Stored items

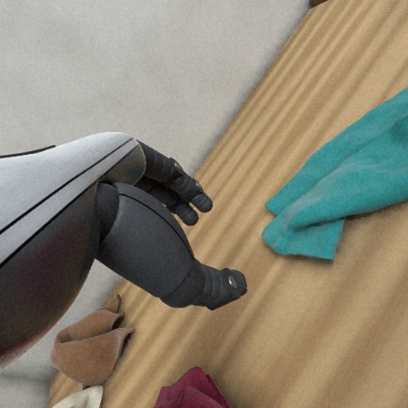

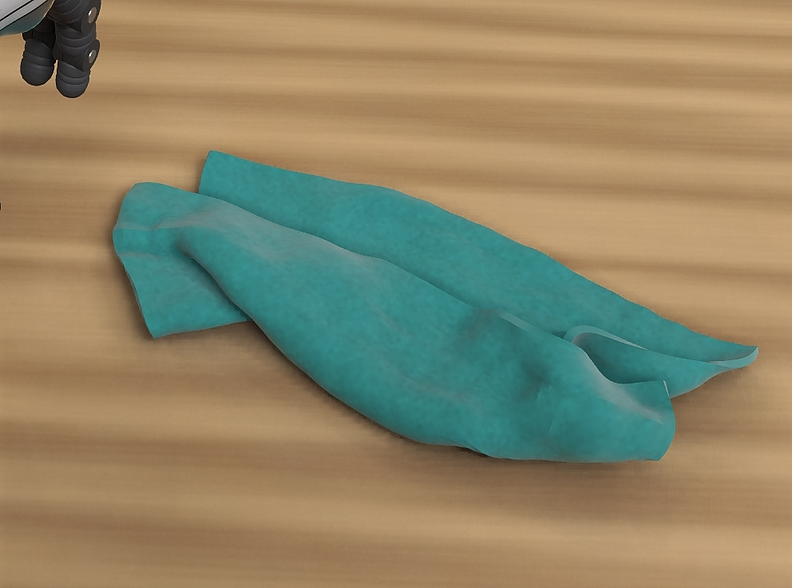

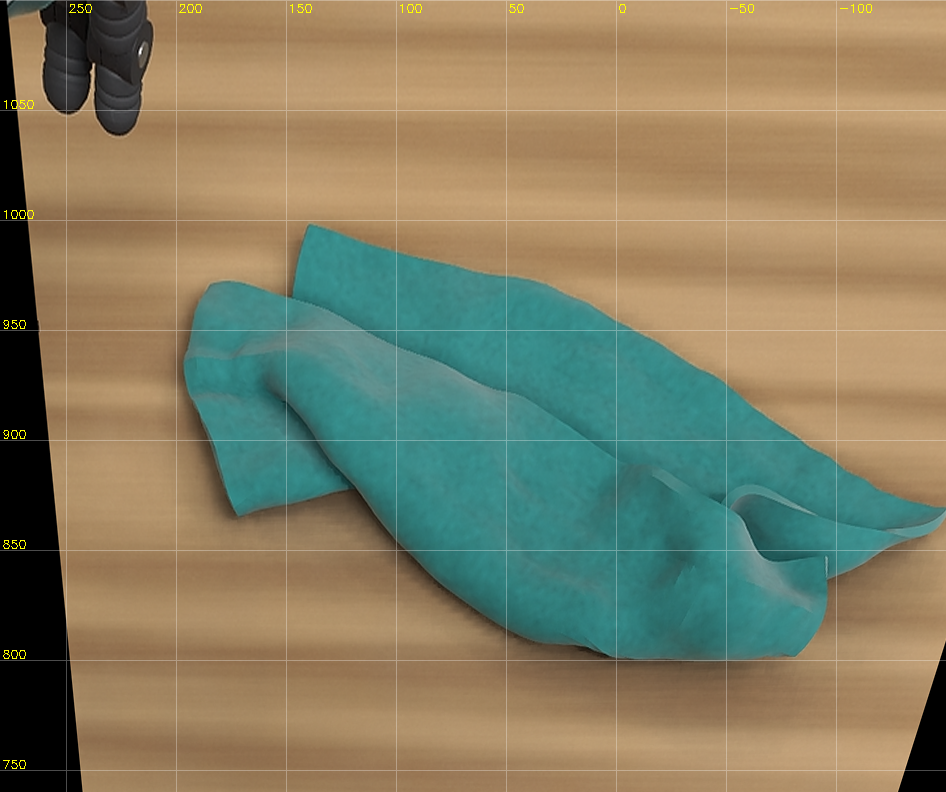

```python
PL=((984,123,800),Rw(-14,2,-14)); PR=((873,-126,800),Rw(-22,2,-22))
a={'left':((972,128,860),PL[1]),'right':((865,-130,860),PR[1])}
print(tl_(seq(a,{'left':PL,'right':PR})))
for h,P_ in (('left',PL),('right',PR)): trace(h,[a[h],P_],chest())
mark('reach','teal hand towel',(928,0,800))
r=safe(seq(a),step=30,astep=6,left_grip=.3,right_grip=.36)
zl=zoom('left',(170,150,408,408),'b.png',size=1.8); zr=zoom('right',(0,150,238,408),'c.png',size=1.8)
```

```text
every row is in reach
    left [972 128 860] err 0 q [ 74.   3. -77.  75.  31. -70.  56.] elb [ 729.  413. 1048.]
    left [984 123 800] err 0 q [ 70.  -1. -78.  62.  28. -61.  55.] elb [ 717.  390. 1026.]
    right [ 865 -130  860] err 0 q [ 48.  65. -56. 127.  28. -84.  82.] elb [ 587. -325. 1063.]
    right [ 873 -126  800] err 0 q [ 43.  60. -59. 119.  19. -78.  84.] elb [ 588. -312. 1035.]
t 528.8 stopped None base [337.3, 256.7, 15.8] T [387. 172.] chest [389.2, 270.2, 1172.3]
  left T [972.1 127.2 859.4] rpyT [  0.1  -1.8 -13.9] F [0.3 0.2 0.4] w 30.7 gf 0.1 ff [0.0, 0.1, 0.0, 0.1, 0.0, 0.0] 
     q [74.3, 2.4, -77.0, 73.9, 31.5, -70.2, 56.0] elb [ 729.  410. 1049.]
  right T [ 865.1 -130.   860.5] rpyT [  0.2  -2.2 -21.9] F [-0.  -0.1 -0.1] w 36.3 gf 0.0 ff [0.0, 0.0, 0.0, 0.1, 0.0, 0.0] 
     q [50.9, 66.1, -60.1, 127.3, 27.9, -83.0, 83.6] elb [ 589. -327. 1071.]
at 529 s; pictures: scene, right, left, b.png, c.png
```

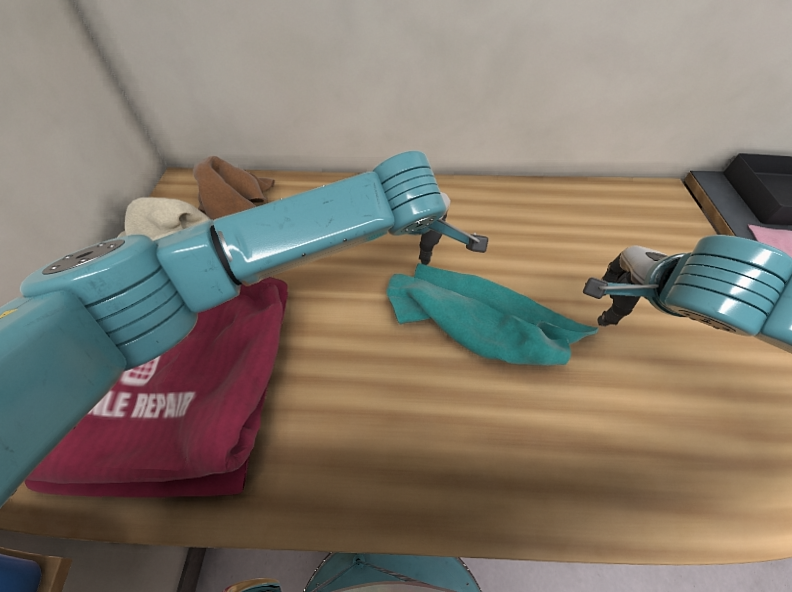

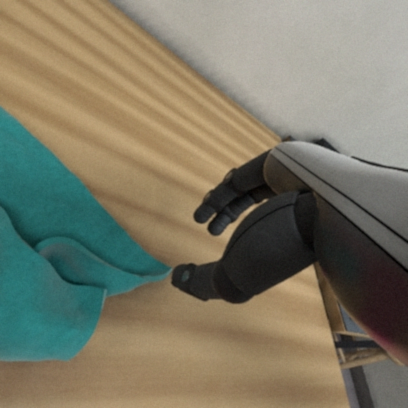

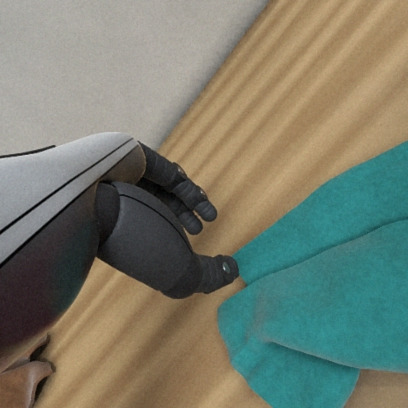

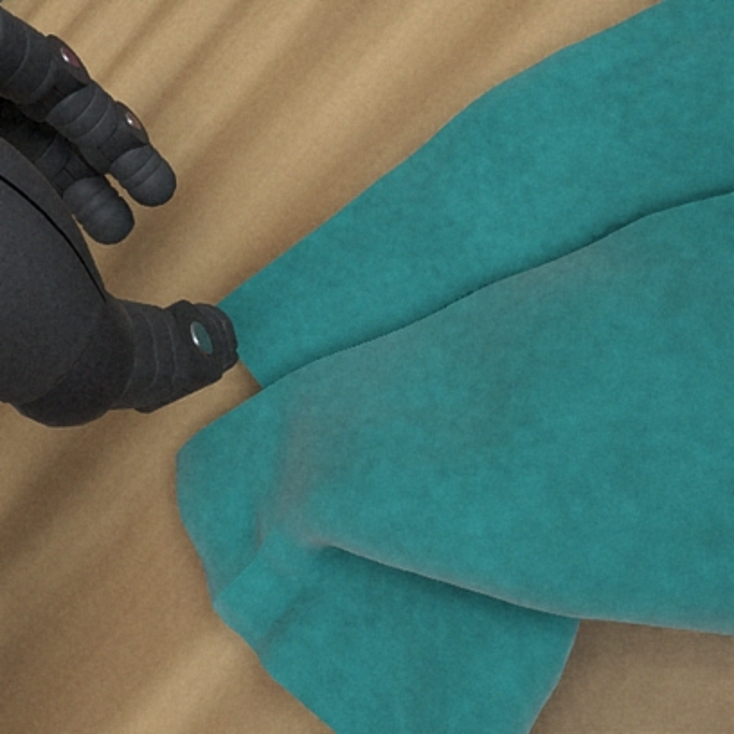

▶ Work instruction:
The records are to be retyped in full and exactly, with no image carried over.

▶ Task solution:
```python
PL=((984,123,800),Rw(-14,2,-14)); PR=((873,-126,800),Rw(-22,2,-22))
a={'left':((972,128,860),PL[1]),'right':((865,-130,860),PR[1])}
print(tl_(seq(a,{'left':PL,'right':PR})))
for h,P_ in (('left',PL),('right',PR)): trace(h,[a[h],P_],chest())
mark('reach','teal hand towel',(928,0,800))
r=safe(seq(a),step=30,astep=6,left_grip=.3,right_grip=.36)
zl=zoom('left',(170,150,408,408),'b.png',size=1.8); zr=zoom('right',(0,150,238,408),'c.png',size=1.8)
```

```text
every row is in reach
    left [972 128 860] err 0 q [ 74.   3. -77.  75.  31. -70.  56.] elb [ 729.  413. 1048.]
    left [984 123 800] err 0 q [ 70.  -1. -78.  62.  28. -61.  55.] elb [ 717.  390. 1026.]
    right [ 865 -130  860] err 0 q [ 48.  65. -56. 127.  28. -84.  82.] elb [ 587. -325. 1063.]
    right [ 873 -126  800] err 0 q [ 43.  60. -59. 119.  19. -78.  84.] elb [ 588. -312. 1035.]
t 528.8 stopped None base [337.3, 256.7, 15.8] T [387. 172.] chest [389.2, 270.2, 1172.3]
  left T [972.1 127.2 859.4] rpyT [  0.1  -1.8 -13.9] F [0.3 0.2 0.4] w 30.7 gf 0.1 ff [0.0, 0.1, 0.0, 0.1, 0.0, 0.0] 
     q [74.3, 2.4, -77.0, 73.9, 31.5, -70.2, 56.0] elb [ 729.  410. 1049.]
  right T [ 865.1 -130.   860.5] rpyT [  0.2  -2.2 -21.9] F [-0.  -0.1 -0.1] w 36.3 gf 0.0 ff [0.0, 0.0, 0.0, 0.1, 0.0, 0.0] 
     q [50.9, 66.1, -60.1, 127.3, 27.9, -83.0, 83.6] elb [ 589. -327. 1071.]
at 529 s; pictures: scene, right, left, b.png, c.png
```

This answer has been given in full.